De thriller The Stepford Wives uit 1975 heeft het geschopt tot een gezegde, als in ‘wat een Stepford wife’ voor elke perfecte taartenbakster die zich als behaagzieke echtgenote gedraagt. Pulp, okee, en een feminisme ‘for the millions‘ dat aan actualiteit heeft ingeboet, maar het blijft een prestatie om als modern sprookje in de popcultuur gegrift te raken.

Een prima plan dus om de wat beschamperde reputatie van het origineel af te stoffen om er een cover van te maken voor het huidige tijdsgewricht. Jammer dat regisseur Frank Oz en schrijver Paul Rudnick, die eerder samenwerkten in de irritant tuttige homokomedie In & Out, op zo’n frustrerende manier de plank misslaan.

Dat ze een satirische thriller omwerken tot een satirische komedie is op zich geen slechte keus.

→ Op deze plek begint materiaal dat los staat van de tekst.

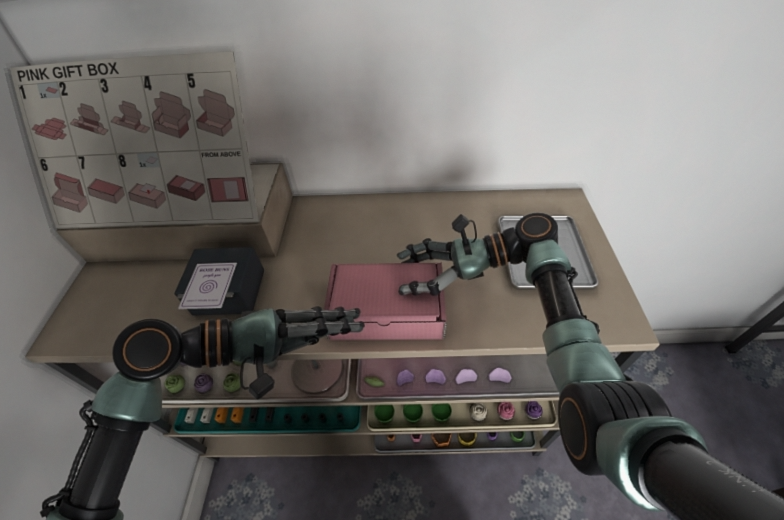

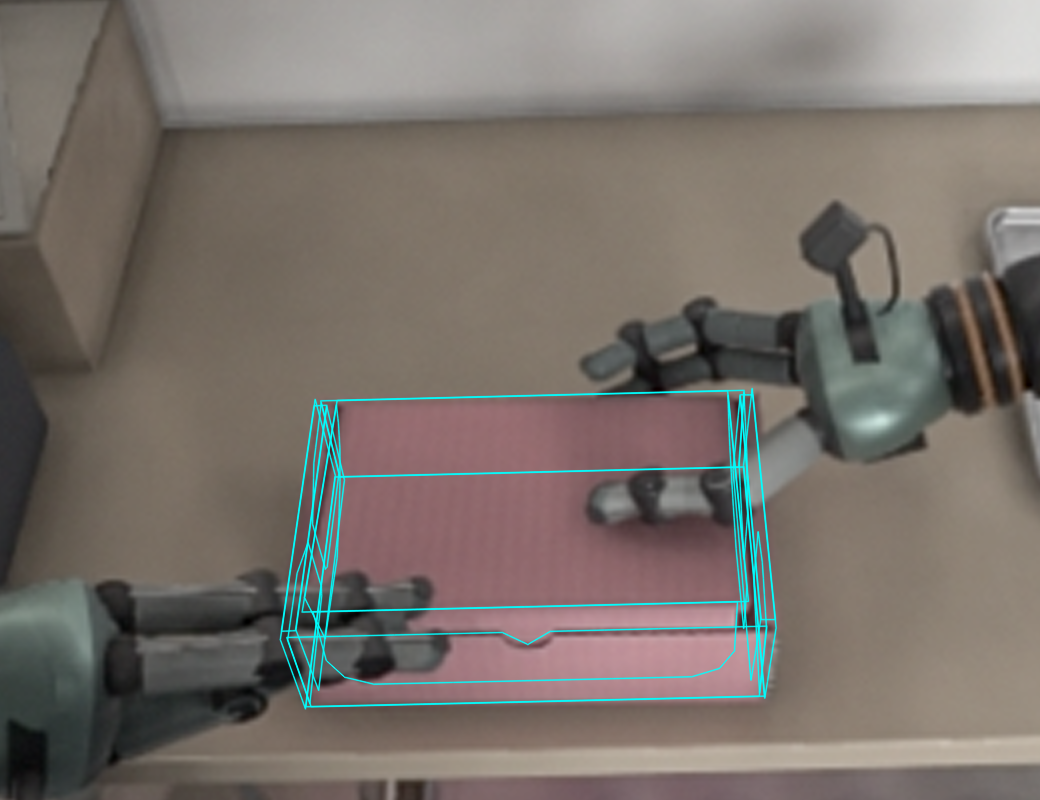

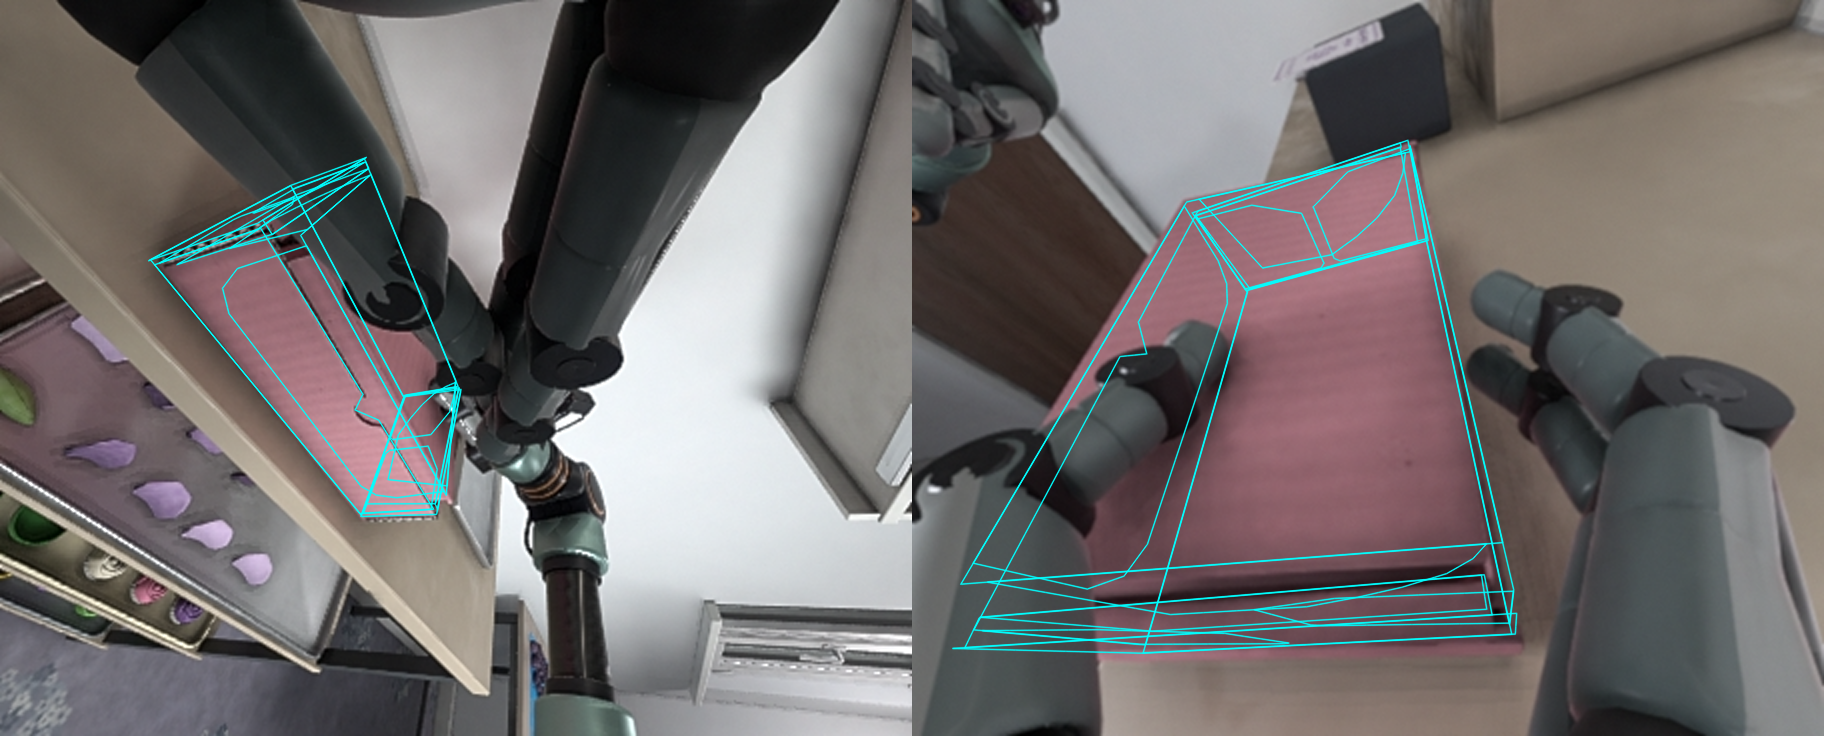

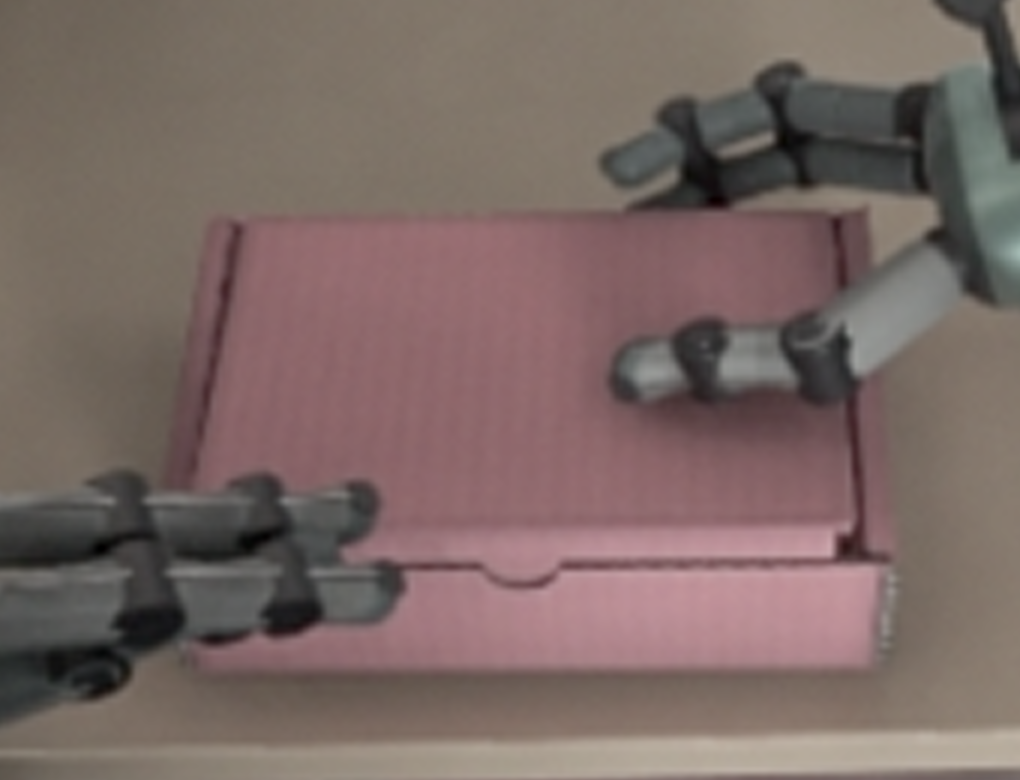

Want wat moet je nu nog met het gegeven dat mannelijke onderdrukking uitmondt in de vervanging van vrouwen door gewillige robots? De oorspronkelijke alarmfunctie is verdwenen, daar is het scenario net wat te potsierlijk voor. Dan maar lachen.

Fitnessklasje
De vervelende misvatting is dat het omwerken tot een komedie betekent dat je het materiaal niet serieus hoeft te nemen. Juist de bewezen slagkracht van het origineel maakt het bij uitstek geschikt om er op gevatte manier op voort te borduren — door de stof opnieuw relevant te maken bijvoorbeeld. Maar The Stepford Wives 2004 doet aan alsof het script uit 1975 luid kakelend wordt voorgedragen door een melig Songfestivalclubje dat zich tot leesgroep heeft omgevormd.

Dat resulteert in talloze voorbeelden van Slecht Doordacht. Waarom zouden deze sullige mannen vrouwenrobots bouwen die huizen herdecoreren met kamerbrede rollen tafellaken-met-fruitmotief? Vinden die mannen dat ook leuk? En waarom moeten strakgetrokken robots eigenlijk naar een fitnessklasje? En hoe zit dat überhaupt met die technologie — we zien niet veel meer dan dat de vrouwen afdalen in een van Top Pop-rook doortrokken kelder waaruit ze uiteindelijk als hun hi-tech evenbeeld tevoorschijn komen. Aha.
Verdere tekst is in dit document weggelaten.